Tuesday, August 15, 2023

Citizen Uprising Against Berger's New Gambling Casinos


It just got exposed at the end of July that NC Senate boss Phil Berger (and other legislators) had received generous contributions from gambling casino developers who want four new casinos in North Carolina. No friggin' surprize that a bill to legalize them has been drafted and is moving in the General Assembly, with Senate boss Berger one of its biggest supporters. Also no friggin' surprise that one of those new casinos is planned for Berger's home county of Rockingham, and the designated site is up for a rezoning with the Rockingham County Commish on August 21. One of Berger's other sons sits on the commish.

What Phil wants, Phil gets.

But there appears to be an uprising of citizens united against the casino. Recently, the town council of Stokesdale, which sits just across the county line in Guilford but is only about six miles from the proposed 192-acre casino, passed a resolution against the project at its August 10th meeting. The resolution cites Earl Grinols and David Mustard’s “Casinos, Crime, and Community Costs,”which presents bushels of hard numbers, evidence that an average county of a population of 100,000 people can expect significant increases in major crimes where casino and gaming operations are present. Candidate for governor Mark Walker showed up to speak against the Casino, and the chair of the town council said that such a major change in state law had been moving behind closed doors and "outside of the public eye," a fact he found extraordinary and disturbing.

The little town of Summerfield, also close by in Guilford, also pushed back against what Berger wants, passing a resolution in favor of Rockingham County residents having the right to vote on the issue in a referendum. The commish in Rockingham could allow that, but they won't. Because of Berger family muscle.

For the past month, Summerfield residents have organized and communicated closely with Rockingham residents about what a casino could mean for the town of about 11,000, roughly 8.5 miles north of the 192-acre plot of land that a major national casino developer seeks to build upon.

Meanwhile, in Madison, NC, the closest town in actual Rockingham County, the town council has been lobbied by a local cheerleader for casinos but has otherwise taken no action. The man who spoke up for casinos is "a lifelong Madison resident with five homes and 55 acres of land near the US 220 plot at issue." His self-described expertise (not making this up) came directly from business trips at casino hotels in Reno, Las Vegas, and Atlantic City. He poo-poohed the fear of organized prostitution, claiming that prostitution "is thriving here already because of young women hooked on crack, meth and heroin....’’ The empathy of the business traveler!

Sam Page

So far no Rockingham municipality has passed any resolution implying doubt or criticism of Berger's pet project. Are they afraid to?

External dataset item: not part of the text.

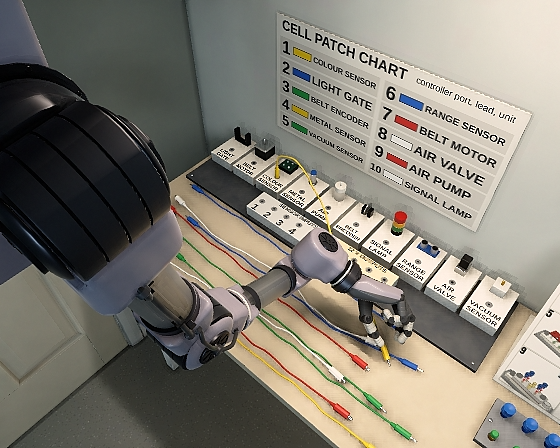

Here's what may blow up more public opposition. Longtime Rockingham County Sheriff Sam Page (some 25 years on the job) attended the Summerfield Town Council meeting that passed the resolution, "spoke loudly and clearly" --- "in no uncertain terms" -- about the dangers of legalized gambling in a mainly rural county like Rockingham. "Page said that given the 'slippery slope' of gambling that the state is already on – the Education Lottery, a move toward legalizing sports betting and now the potential proliferation of casinos – he wonders what the state will look like in the future."

He attended the Summerfield town council meeting to lend his support to the call for a referendum -- let the people decide if they want this kind of economic development. Defy Phil Berger, probably no small thing for this fellow Republican sheriff. 

Sam Page, just incidentally, announced back in May that he will be running for lieutenant governor in the 2024 Republican primary, and I think he found an issue that will resonate in other rural counties.